The disc features a total of 13 films, most of which have been seen in theaters or as DVD extras. The five original Pixar shorts featured on the disc, ones from 1984 to 1988, really make the DVD worth a purchase. Each of these five films features a short but sweet commentary from Pixar’s first animator and current chief creative officer, John Lasseter. He can’t provide much insight in five minutes (max) but is so passionate about the shorts that you love to hear his stories.

When we listen to the way his mind works as a storyteller, how his infant nephew slobbering on toys inspired the Academy Award-winning Tin Toy or how the idea of the baby lamp in Luxo Jr. came about, you get the sense that the Pixar story was set in stone from the start.

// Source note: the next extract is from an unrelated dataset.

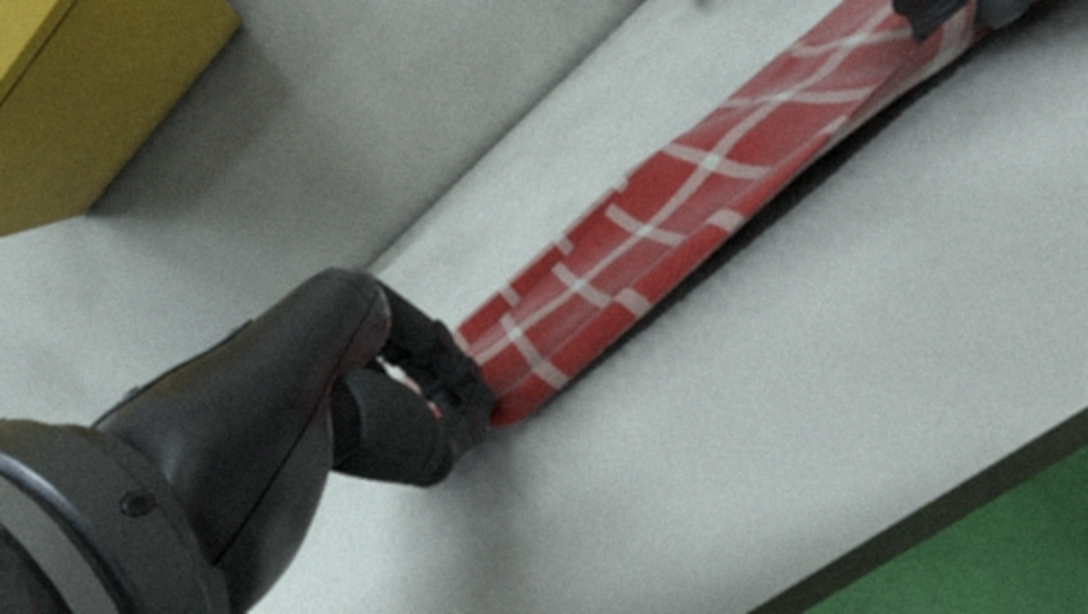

Of course, much of the commentary is just a redux of the 20-minute extra The Pixar Shorts: A Short History. This all too brief documentary chronicles the rise of Pixar, albeit slightly superficially. The DVD extra does, however, remind us that innovators behind the shorts are what fuel the spirit of Pixar. Hearing from these pioneers of animation will invigorate the viewer and enhance the pleasure of watching short films that were already so pleasurable to watch. If that doesn’t interest you, then the documentary at the very least provides some interesting geek night trivia.

How much did their animation computer cost in the 1980s? What was the company’s first function? From what company did Steve Jobs buy the animation unit to be known as Pixar? If you already know the answers to these questions, then go ahead and get the disc for the shorts. All 13 of them (yes, even the underwhelming Lifted) make for great entertainment. After all, if it’s Pixar, you know it’s good.

Shorts featured on the DVD:

  • The Adventures of André & Wally B.
  • Luxo Jr.
  • Tin Toy
  • Red’s Dream
  • Knick Knack
  • Geri’s Game
  • For The Birds
  • Mike’s New Car
  • Boundin’
  • Jack-Jack Attack
  • Mater and the Ghostlight
  • One Man Band
  • Lifted

Pixar Short Films Collection - Volume 1 is available on DVD and Blu-ray Dec. 6.